Transactions between the Company and its subsidiaries
Transactions between the Company and its subsidiaries, which are related
parties, have been eliminated on consolidation.
During the year, the Company has paid trading expenses for FM98 LTD Limited
amounting to £770,000 (2013: £Nil). The amount outstanding at 30 March 2014
was £770,000 (2013: £Nil).
The above has been extracted from, and should be read in conjunction with, the
Company's audited Annual Report and Accounts for the period ended 30 March
2014.
Guidance note 69.1 of ISDX Growth Market - Rules for Issuers
During the year ended 30 March 2014, the Company did not comply with Guidance
Note 69.1 of the ISDX Growth Market - Rules for Issuers (as amended on 9 July
2013).

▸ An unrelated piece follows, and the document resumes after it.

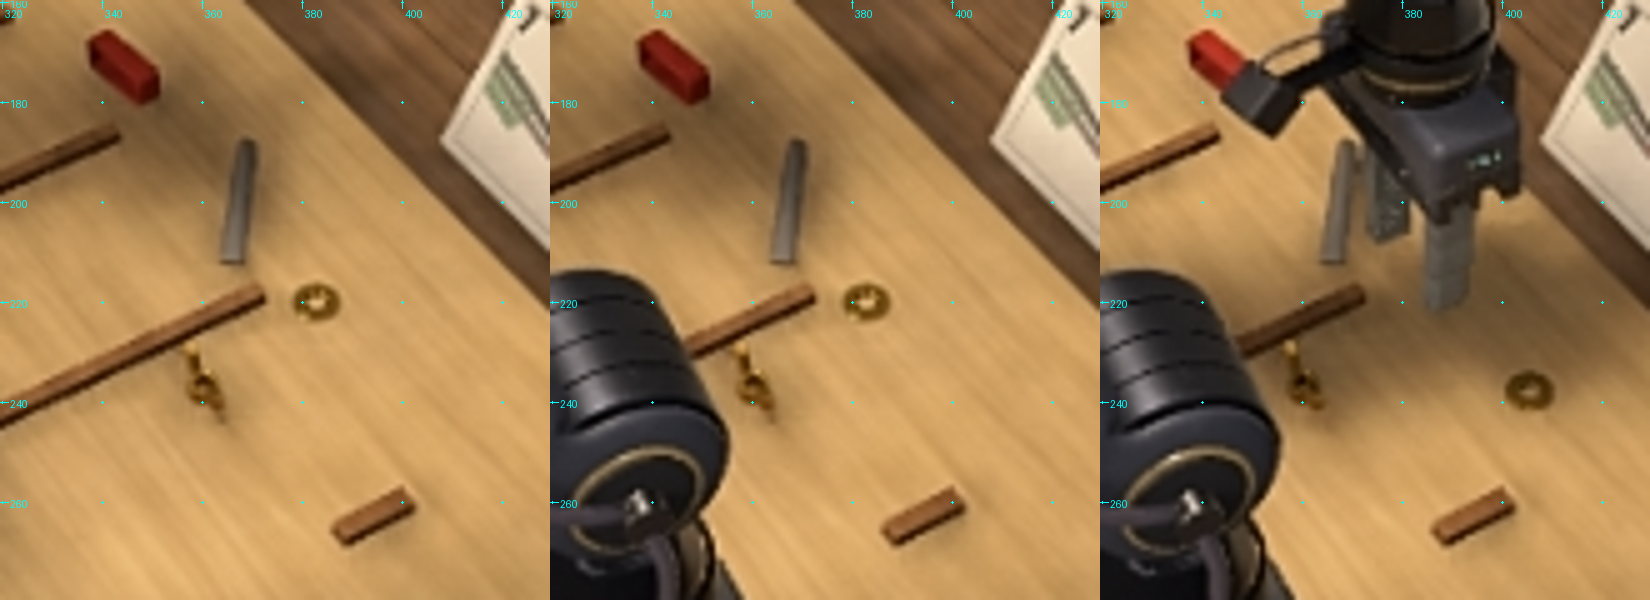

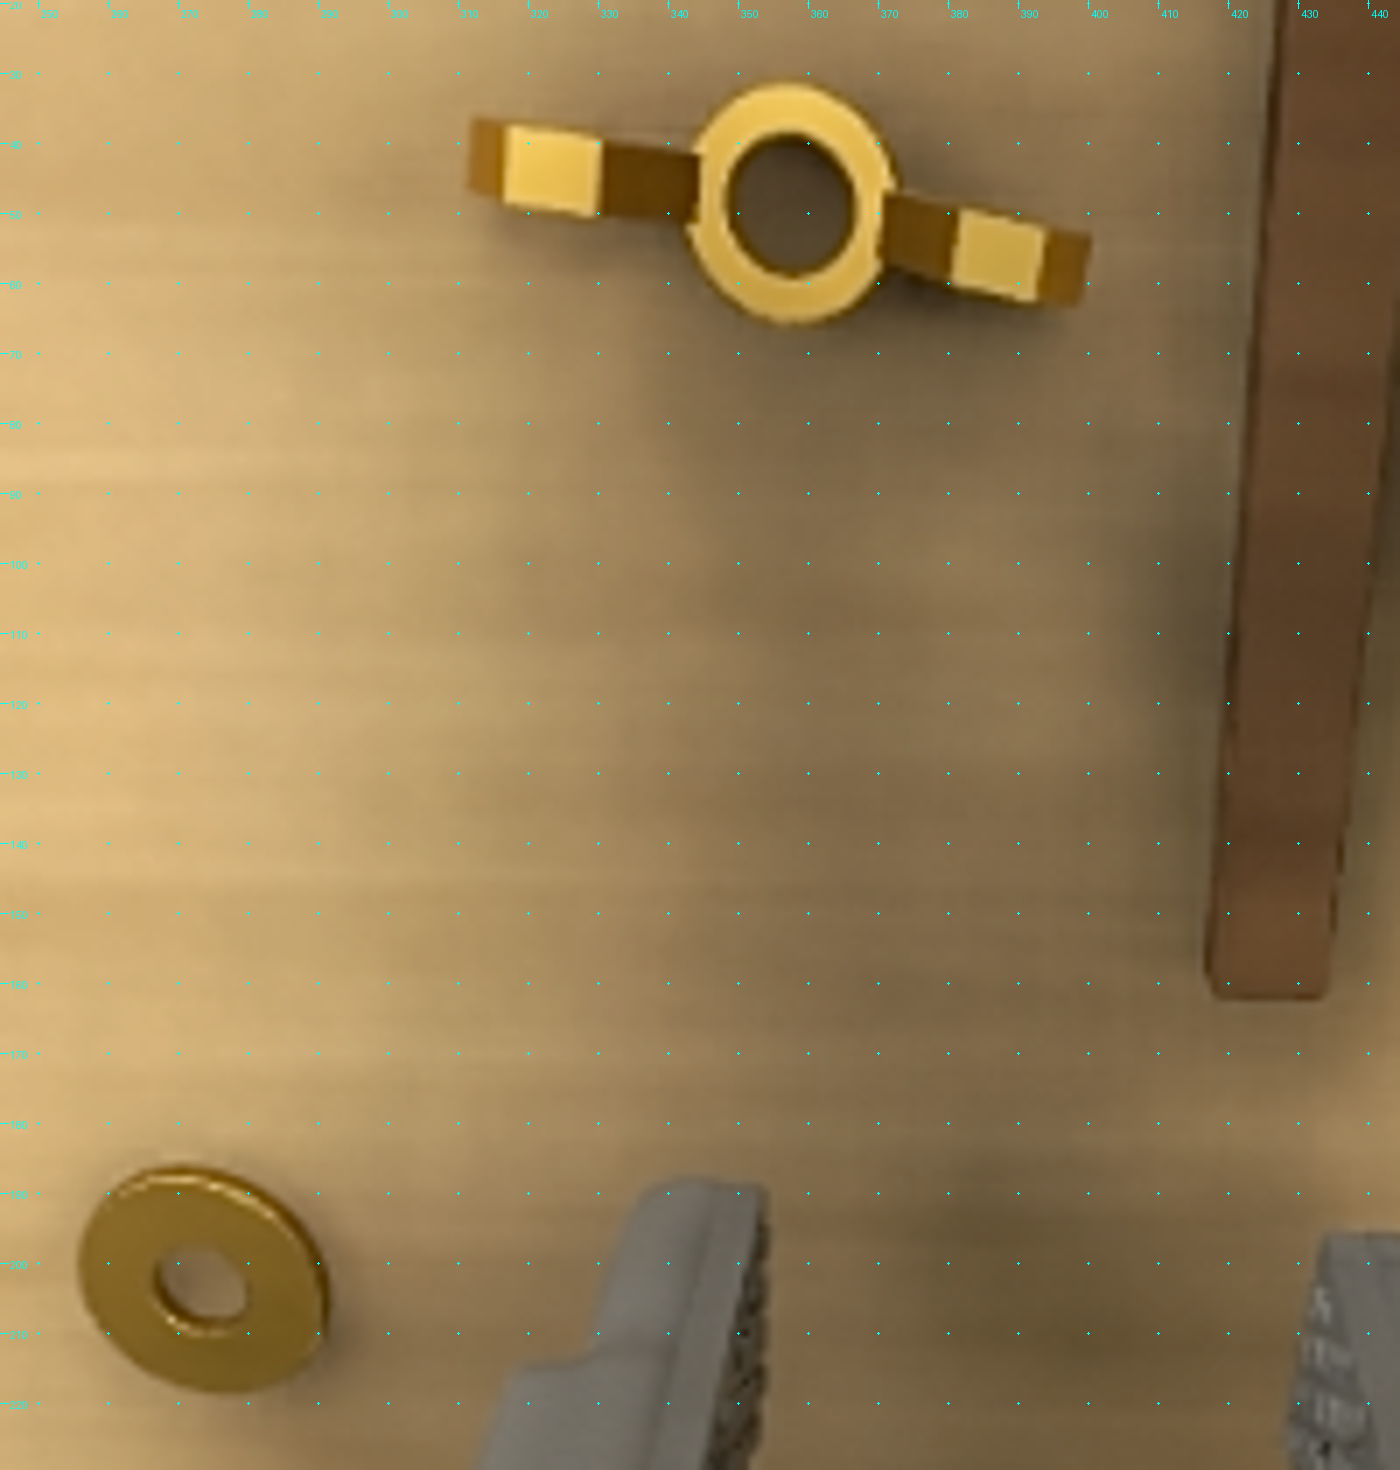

This was due to the Directors DM Page, NAG Mankarious and NJ Donaldson
holding levels and combinations of third party directorships outside of the
Company, which did not meet the recommendation in the Guidance Note. The
Directors believe that these three directors are currently each able to commit
sufficient time to perform his duties as a Director of the Company and that
the current composition of the Company's Board is appropriate given the
Company's size and stage of development.